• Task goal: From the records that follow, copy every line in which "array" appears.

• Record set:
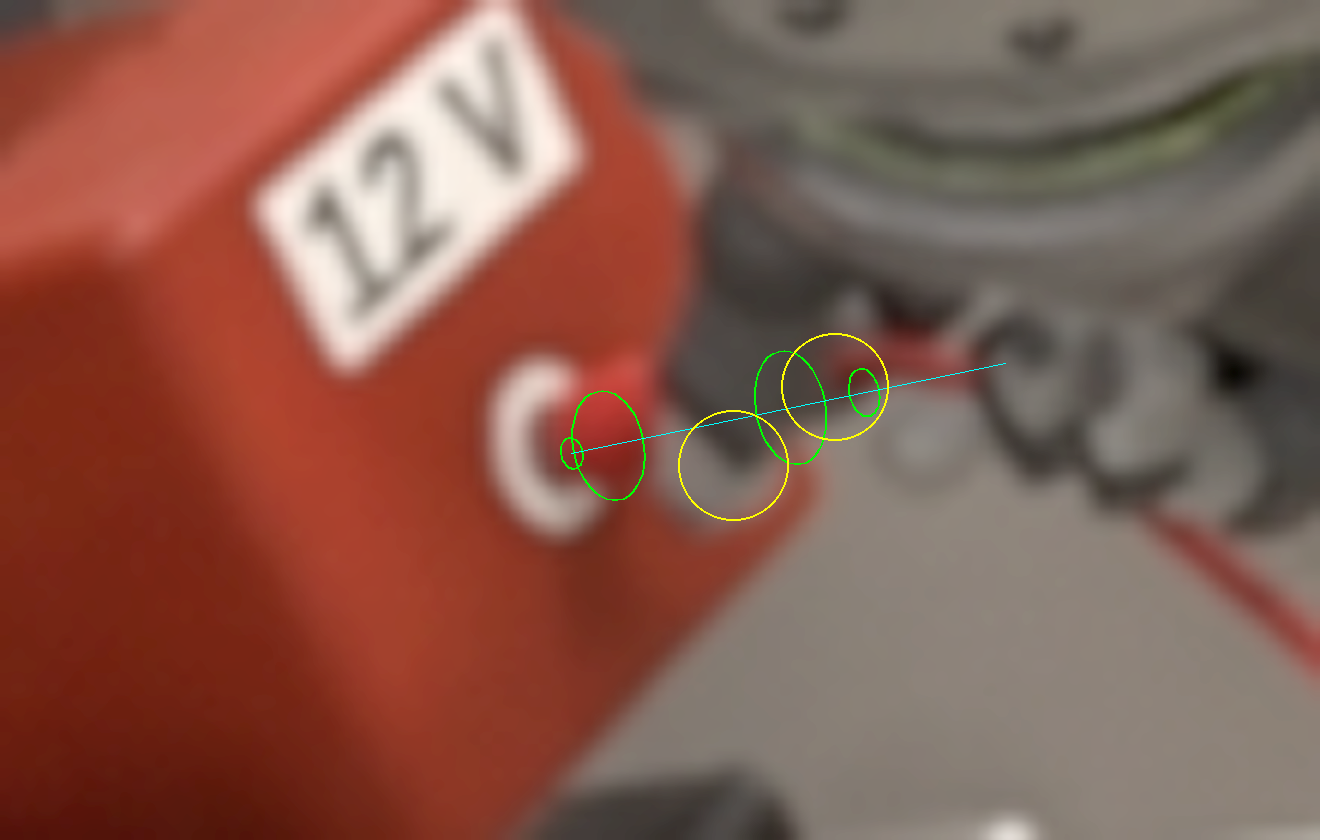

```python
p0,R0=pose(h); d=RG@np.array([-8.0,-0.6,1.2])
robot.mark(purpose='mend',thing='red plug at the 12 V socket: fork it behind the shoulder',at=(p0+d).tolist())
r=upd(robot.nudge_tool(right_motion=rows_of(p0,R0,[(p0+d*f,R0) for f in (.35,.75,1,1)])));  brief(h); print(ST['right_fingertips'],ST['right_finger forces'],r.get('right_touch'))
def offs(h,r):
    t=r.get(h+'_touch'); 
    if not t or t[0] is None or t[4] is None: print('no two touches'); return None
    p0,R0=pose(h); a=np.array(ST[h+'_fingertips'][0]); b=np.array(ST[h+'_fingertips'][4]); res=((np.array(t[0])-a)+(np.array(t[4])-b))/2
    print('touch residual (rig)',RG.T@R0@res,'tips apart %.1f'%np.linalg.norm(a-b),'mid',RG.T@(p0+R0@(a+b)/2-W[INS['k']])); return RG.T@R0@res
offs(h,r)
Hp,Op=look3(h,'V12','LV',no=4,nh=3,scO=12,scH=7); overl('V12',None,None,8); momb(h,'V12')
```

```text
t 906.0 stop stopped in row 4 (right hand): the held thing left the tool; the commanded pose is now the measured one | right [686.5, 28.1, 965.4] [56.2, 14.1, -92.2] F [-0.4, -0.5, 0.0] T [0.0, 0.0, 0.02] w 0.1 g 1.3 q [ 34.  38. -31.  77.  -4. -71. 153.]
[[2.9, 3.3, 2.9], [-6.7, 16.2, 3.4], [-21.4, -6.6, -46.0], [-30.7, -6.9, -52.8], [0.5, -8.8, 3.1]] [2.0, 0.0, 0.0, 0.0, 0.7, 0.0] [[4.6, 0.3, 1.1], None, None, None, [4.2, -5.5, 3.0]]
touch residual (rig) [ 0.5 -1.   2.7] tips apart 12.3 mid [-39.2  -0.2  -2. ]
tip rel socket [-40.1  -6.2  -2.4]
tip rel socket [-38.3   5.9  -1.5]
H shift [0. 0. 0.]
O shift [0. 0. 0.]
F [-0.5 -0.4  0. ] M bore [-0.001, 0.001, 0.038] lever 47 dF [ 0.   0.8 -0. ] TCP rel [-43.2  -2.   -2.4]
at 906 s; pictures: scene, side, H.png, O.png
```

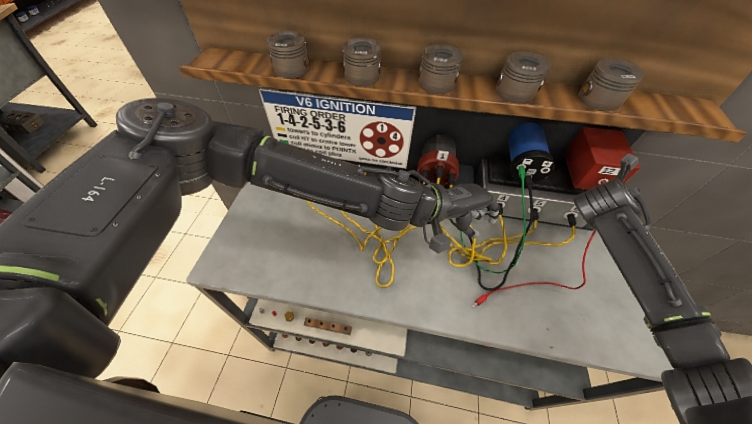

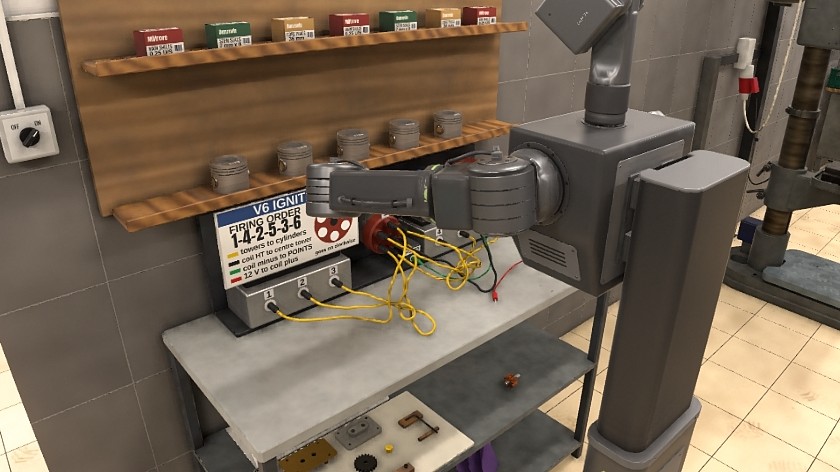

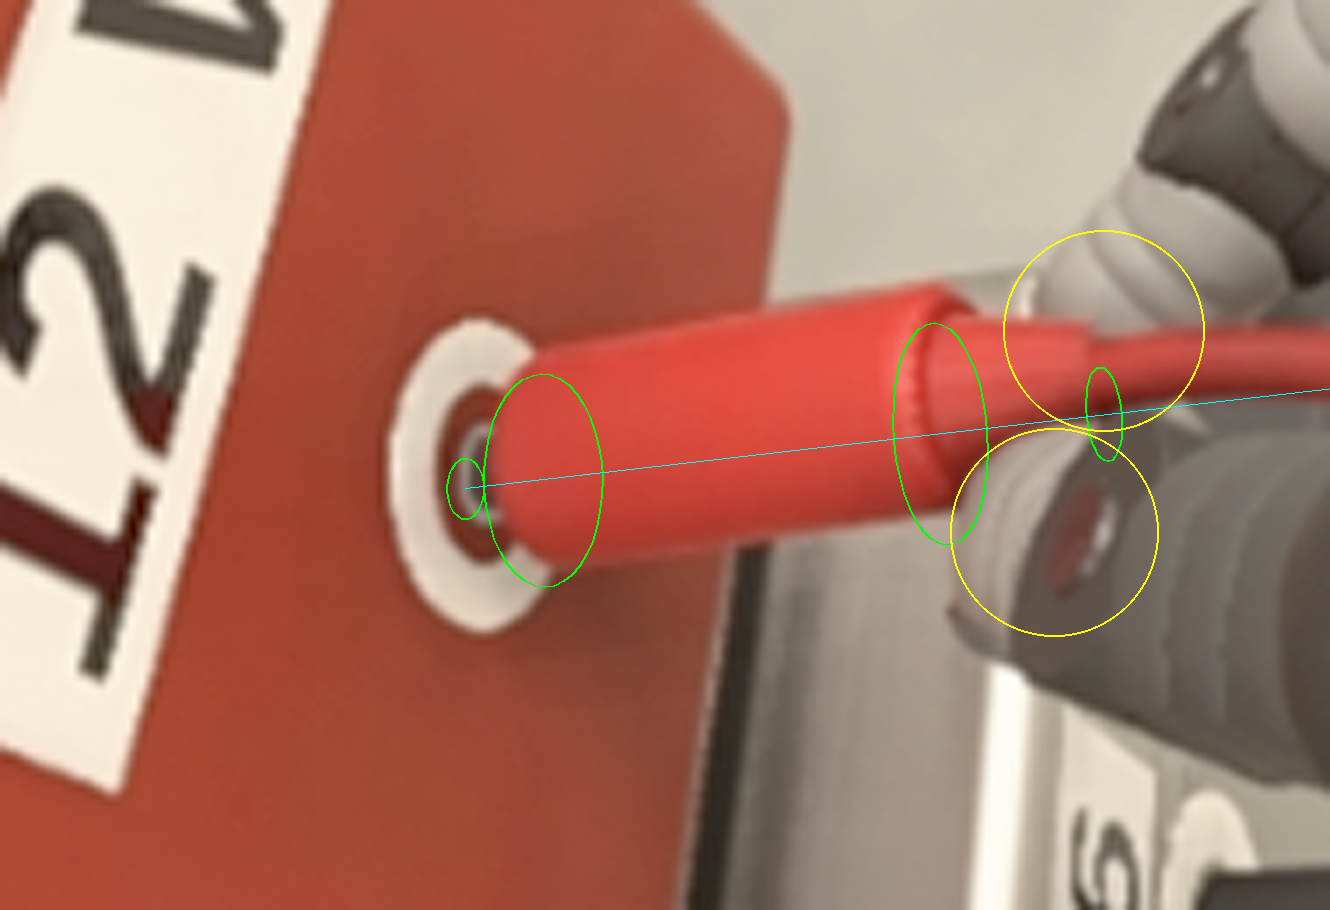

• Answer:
p0,R0=pose(h); d=RG@np.array([-8.0,-0.6,1.2])
    p0,R0=pose(h); a=np.array(ST[h+'_fingertips'][0]); b=np.array(ST[h+'_fingertips'][4]); res=((np.array(t[0])-a)+(np.array(t[4])-b))/2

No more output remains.